I have a random process that follows a normal distribution. It's parameters are mean = 35 units, std.dev. = 8 units. I've seen from the wiki entry for the normal distribution that there is a formula to calculate the entropy. So plugging in the figures as:-
$$
.5\log\left(2\pi e^1 8\cdot 8\right)
$$
I get a value of 1.52, which I take to be per sample. My question is what are these units? What thing do I have 1.52 of?
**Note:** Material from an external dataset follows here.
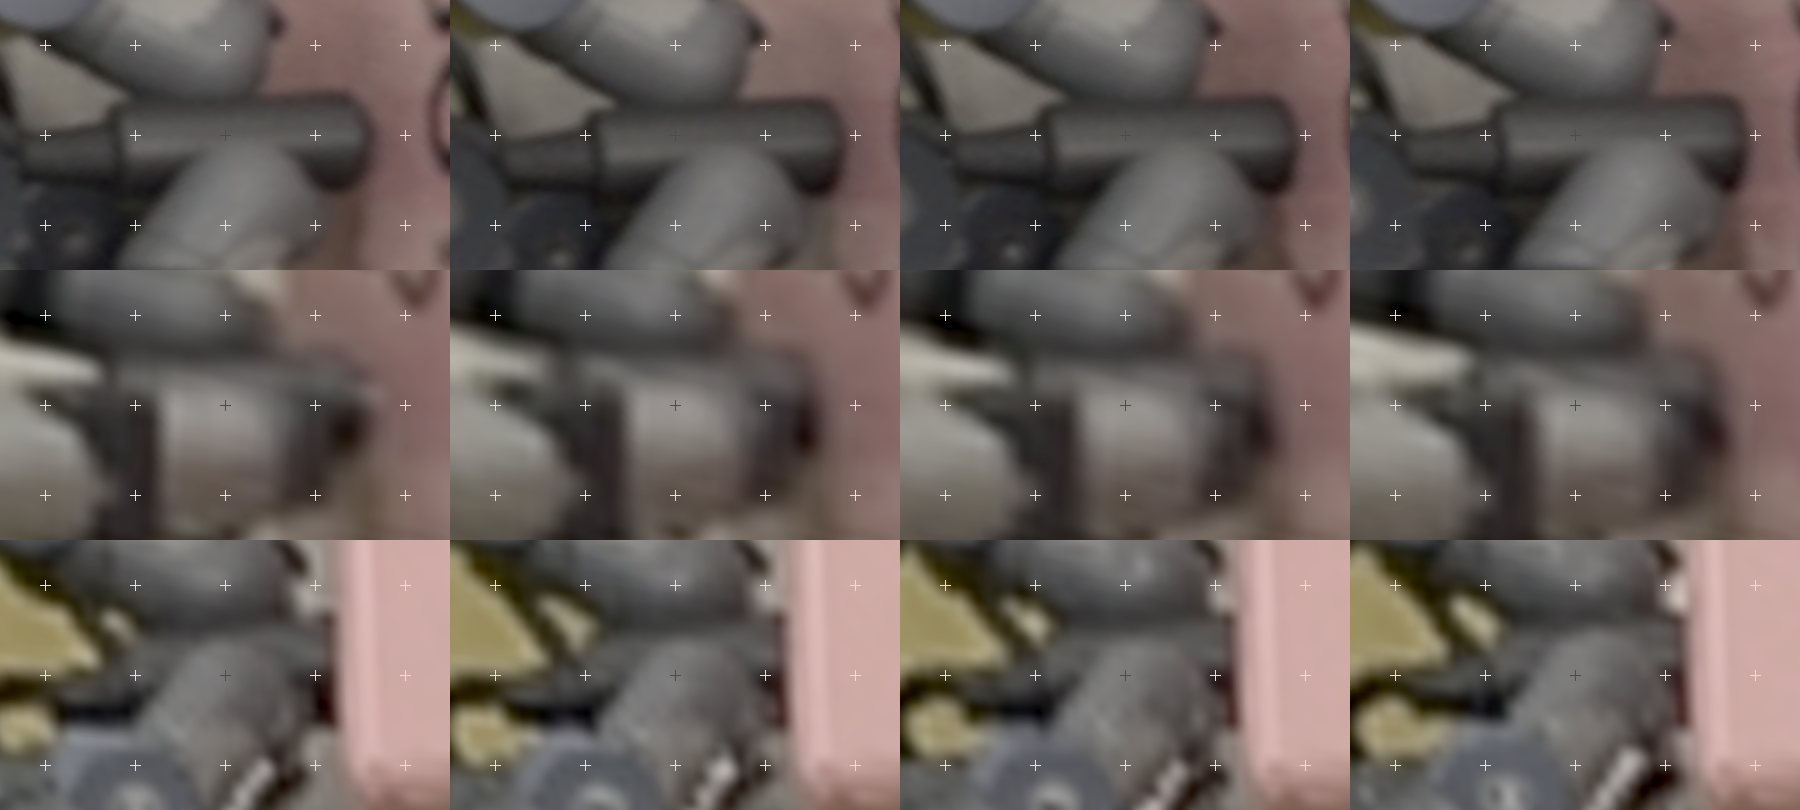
Information entropy is (typically) measured in units of bits, after Claude Shannon's definition. So can I take it that each sample generates 1.52 bits of entropy? Clearly recording those samples generates information and therefore occupies a real and discrete amount of storage space. Ergo entropy cannot be unit less.
Best Answer
Shannon entropy is normally given "units" of bits or nats in information theory. Information theory includes the measurable concept of compression. Define a compression ratio as (ADC sample size) / (Shannon entropy of sample set). The numerator and denominator would both be described as "number of bits". The Shannon entropy of the sample set gives the smallest average number of bits per sample which could be achieved by entropy coding the sample set, such as using Huffman's approach. This context justifies applying the term "bits" to Shannon entropy. Note that the term entropy used in thermodynamics should not be confused with Shannon entropy used in information theory.